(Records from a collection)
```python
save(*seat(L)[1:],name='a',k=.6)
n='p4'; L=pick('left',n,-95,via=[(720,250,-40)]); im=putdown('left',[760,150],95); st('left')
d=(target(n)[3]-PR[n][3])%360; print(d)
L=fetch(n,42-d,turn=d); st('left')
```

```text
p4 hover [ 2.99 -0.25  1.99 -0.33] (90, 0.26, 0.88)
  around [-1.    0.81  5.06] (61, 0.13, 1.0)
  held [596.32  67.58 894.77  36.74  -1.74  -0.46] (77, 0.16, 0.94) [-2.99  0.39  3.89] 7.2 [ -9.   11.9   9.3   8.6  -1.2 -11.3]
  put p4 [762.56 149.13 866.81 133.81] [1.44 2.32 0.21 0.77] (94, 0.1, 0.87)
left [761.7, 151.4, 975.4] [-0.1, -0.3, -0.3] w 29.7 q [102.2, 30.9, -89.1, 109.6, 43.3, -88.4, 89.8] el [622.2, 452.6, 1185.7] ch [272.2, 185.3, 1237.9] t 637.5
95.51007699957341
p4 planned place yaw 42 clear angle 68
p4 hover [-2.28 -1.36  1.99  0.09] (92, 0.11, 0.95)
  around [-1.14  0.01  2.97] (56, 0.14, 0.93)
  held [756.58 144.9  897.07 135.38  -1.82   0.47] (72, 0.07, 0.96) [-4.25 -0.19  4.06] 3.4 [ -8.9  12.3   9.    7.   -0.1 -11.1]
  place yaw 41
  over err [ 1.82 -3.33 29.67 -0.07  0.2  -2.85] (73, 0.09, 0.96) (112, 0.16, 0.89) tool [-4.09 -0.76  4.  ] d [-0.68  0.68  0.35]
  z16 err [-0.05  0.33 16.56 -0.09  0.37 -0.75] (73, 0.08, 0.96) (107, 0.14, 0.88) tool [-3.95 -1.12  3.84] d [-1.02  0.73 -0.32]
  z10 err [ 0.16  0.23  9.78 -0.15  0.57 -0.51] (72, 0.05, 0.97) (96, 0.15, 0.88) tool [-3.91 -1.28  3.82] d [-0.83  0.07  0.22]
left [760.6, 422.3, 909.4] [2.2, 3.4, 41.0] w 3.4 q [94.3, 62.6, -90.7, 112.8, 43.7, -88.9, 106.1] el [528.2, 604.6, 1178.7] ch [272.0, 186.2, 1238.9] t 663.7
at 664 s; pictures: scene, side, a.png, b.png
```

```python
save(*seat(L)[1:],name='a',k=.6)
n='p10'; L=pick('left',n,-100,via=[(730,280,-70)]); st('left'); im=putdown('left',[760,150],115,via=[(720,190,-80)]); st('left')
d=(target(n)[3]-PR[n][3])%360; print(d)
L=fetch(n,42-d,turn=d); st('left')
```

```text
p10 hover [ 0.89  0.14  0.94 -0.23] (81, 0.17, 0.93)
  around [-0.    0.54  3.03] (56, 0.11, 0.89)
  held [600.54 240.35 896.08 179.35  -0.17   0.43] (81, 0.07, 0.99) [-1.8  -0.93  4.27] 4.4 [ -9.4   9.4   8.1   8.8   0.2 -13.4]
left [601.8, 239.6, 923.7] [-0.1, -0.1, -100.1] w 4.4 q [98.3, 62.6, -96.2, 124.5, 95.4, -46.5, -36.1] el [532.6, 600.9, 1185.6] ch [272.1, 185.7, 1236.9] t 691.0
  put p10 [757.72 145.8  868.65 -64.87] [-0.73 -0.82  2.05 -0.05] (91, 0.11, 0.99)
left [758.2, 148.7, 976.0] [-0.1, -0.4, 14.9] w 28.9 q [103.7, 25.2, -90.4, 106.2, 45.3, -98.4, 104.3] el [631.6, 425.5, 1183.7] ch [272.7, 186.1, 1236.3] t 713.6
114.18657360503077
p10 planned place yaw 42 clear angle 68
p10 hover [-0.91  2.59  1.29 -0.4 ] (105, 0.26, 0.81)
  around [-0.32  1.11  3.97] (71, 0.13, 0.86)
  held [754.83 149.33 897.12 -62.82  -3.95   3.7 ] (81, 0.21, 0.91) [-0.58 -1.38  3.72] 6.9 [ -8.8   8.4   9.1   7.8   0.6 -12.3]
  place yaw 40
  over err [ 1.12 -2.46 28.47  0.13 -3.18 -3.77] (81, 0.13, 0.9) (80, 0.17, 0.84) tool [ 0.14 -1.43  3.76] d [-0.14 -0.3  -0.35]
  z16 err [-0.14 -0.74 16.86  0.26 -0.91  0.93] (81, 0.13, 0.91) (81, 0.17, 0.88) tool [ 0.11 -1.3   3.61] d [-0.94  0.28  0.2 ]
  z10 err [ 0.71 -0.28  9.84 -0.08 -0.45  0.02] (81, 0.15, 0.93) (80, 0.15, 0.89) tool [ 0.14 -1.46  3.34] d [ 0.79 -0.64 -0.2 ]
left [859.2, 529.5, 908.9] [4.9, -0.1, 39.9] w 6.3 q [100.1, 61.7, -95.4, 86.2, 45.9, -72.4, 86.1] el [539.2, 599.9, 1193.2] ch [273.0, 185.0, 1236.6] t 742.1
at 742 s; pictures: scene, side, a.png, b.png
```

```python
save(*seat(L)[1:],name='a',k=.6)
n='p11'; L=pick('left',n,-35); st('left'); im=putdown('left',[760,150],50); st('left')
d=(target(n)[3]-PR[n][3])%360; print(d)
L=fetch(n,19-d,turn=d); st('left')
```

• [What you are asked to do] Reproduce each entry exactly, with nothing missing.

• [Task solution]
```python
save(*seat(L)[1:],name='a',k=.6)
n='p4'; L=pick('left',n,-95,via=[(720,250,-40)]); im=putdown('left',[760,150],95); st('left')
d=(target(n)[3]-PR[n][3])%360; print(d)
L=fetch(n,42-d,turn=d); st('left')
```

```text
p4 hover [ 2.99 -0.25  1.99 -0.33] (90, 0.26, 0.88)
  around [-1.    0.81  5.06] (61, 0.13, 1.0)
  held [596.32  67.58 894.77  36.74  -1.74  -0.46] (77, 0.16, 0.94) [-2.99  0.39  3.89] 7.2 [ -9.   11.9   9.3   8.6  -1.2 -11.3]
  put p4 [762.56 149.13 866.81 133.81] [1.44 2.32 0.21 0.77] (94, 0.1, 0.87)
left [761.7, 151.4, 975.4] [-0.1, -0.3, -0.3] w 29.7 q [102.2, 30.9, -89.1, 109.6, 43.3, -88.4, 89.8] el [622.2, 452.6, 1185.7] ch [272.2, 185.3, 1237.9] t 637.5
95.51007699957341
p4 planned place yaw 42 clear angle 68
p4 hover [-2.28 -1.36  1.99  0.09] (92, 0.11, 0.95)
  around [-1.14  0.01  2.97] (56, 0.14, 0.93)
  held [756.58 144.9  897.07 135.38  -1.82   0.47] (72, 0.07, 0.96) [-4.25 -0.19  4.06] 3.4 [ -8.9  12.3   9.    7.   -0.1 -11.1]
  place yaw 41
  over err [ 1.82 -3.33 29.67 -0.07  0.2  -2.85] (73, 0.09, 0.96) (112, 0.16, 0.89) tool [-4.09 -0.76  4.  ] d [-0.68  0.68  0.35]
  z16 err [-0.05  0.33 16.56 -0.09  0.37 -0.75] (73, 0.08, 0.96) (107, 0.14, 0.88) tool [-3.95 -1.12  3.84] d [-1.02  0.73 -0.32]
  z10 err [ 0.16  0.23  9.78 -0.15  0.57 -0.51] (72, 0.05, 0.97) (96, 0.15, 0.88) tool [-3.91 -1.28  3.82] d [-0.83  0.07  0.22]
left [760.6, 422.3, 909.4] [2.2, 3.4, 41.0] w 3.4 q [94.3, 62.6, -90.7, 112.8, 43.7, -88.9, 106.1] el [528.2, 604.6, 1178.7] ch [272.0, 186.2, 1238.9] t 663.7
at 664 s; pictures: scene, side, a.png, b.png
```

```python
save(*seat(L)[1:],name='a',k=.6)
n='p10'; L=pick('left',n,-100,via=[(730,280,-70)]); st('left'); im=putdown('left',[760,150],115,via=[(720,190,-80)]); st('left')
d=(target(n)[3]-PR[n][3])%360; print(d)
L=fetch(n,42-d,turn=d); st('left')
```

```text
p10 hover [ 0.89  0.14  0.94 -0.23] (81, 0.17, 0.93)
  around [-0.    0.54  3.03] (56, 0.11, 0.89)
  held [600.54 240.35 896.08 179.35  -0.17   0.43] (81, 0.07, 0.99) [-1.8  -0.93  4.27] 4.4 [ -9.4   9.4   8.1   8.8   0.2 -13.4]
left [601.8, 239.6, 923.7] [-0.1, -0.1, -100.1] w 4.4 q [98.3, 62.6, -96.2, 124.5, 95.4, -46.5, -36.1] el [532.6, 600.9, 1185.6] ch [272.1, 185.7, 1236.9] t 691.0
  put p10 [757.72 145.8  868.65 -64.87] [-0.73 -0.82  2.05 -0.05] (91, 0.11, 0.99)
left [758.2, 148.7, 976.0] [-0.1, -0.4, 14.9] w 28.9 q [103.7, 25.2, -90.4, 106.2, 45.3, -98.4, 104.3] el [631.6, 425.5, 1183.7] ch [272.7, 186.1, 1236.3] t 713.6
114.18657360503077
p10 planned place yaw 42 clear angle 68
p10 hover [-0.91  2.59  1.29 -0.4 ] (105, 0.26, 0.81)
  around [-0.32  1.11  3.97] (71, 0.13, 0.86)
  held [754.83 149.33 897.12 -62.82  -3.95   3.7 ] (81, 0.21, 0.91) [-0.58 -1.38  3.72] 6.9 [ -8.8   8.4   9.1   7.8   0.6 -12.3]
  place yaw 40
  over err [ 1.12 -2.46 28.47  0.13 -3.18 -3.77] (81, 0.13, 0.9) (80, 0.17, 0.84) tool [ 0.14 -1.43  3.76] d [-0.14 -0.3  -0.35]
  z16 err [-0.14 -0.74 16.86  0.26 -0.91  0.93] (81, 0.13, 0.91) (81, 0.17, 0.88) tool [ 0.11 -1.3   3.61] d [-0.94  0.28  0.2 ]
  z10 err [ 0.71 -0.28  9.84 -0.08 -0.45  0.02] (81, 0.15, 0.93) (80, 0.15, 0.89) tool [ 0.14 -1.46  3.34] d [ 0.79 -0.64 -0.2 ]
left [859.2, 529.5, 908.9] [4.9, -0.1, 39.9] w 6.3 q [100.1, 61.7, -95.4, 86.2, 45.9, -72.4, 86.1] el [539.2, 599.9, 1193.2] ch [273.0, 185.0, 1236.6] t 742.1
at 742 s; pictures: scene, side, a.png, b.png
```

```python
save(*seat(L)[1:],name='a',k=.6)
n='p11'; L=pick('left',n,-35); st('left'); im=putdown('left',[760,150],50); st('left')
d=(target(n)[3]-PR[n][3])%360; print(d)
L=fetch(n,19-d,turn=d); st('left')
```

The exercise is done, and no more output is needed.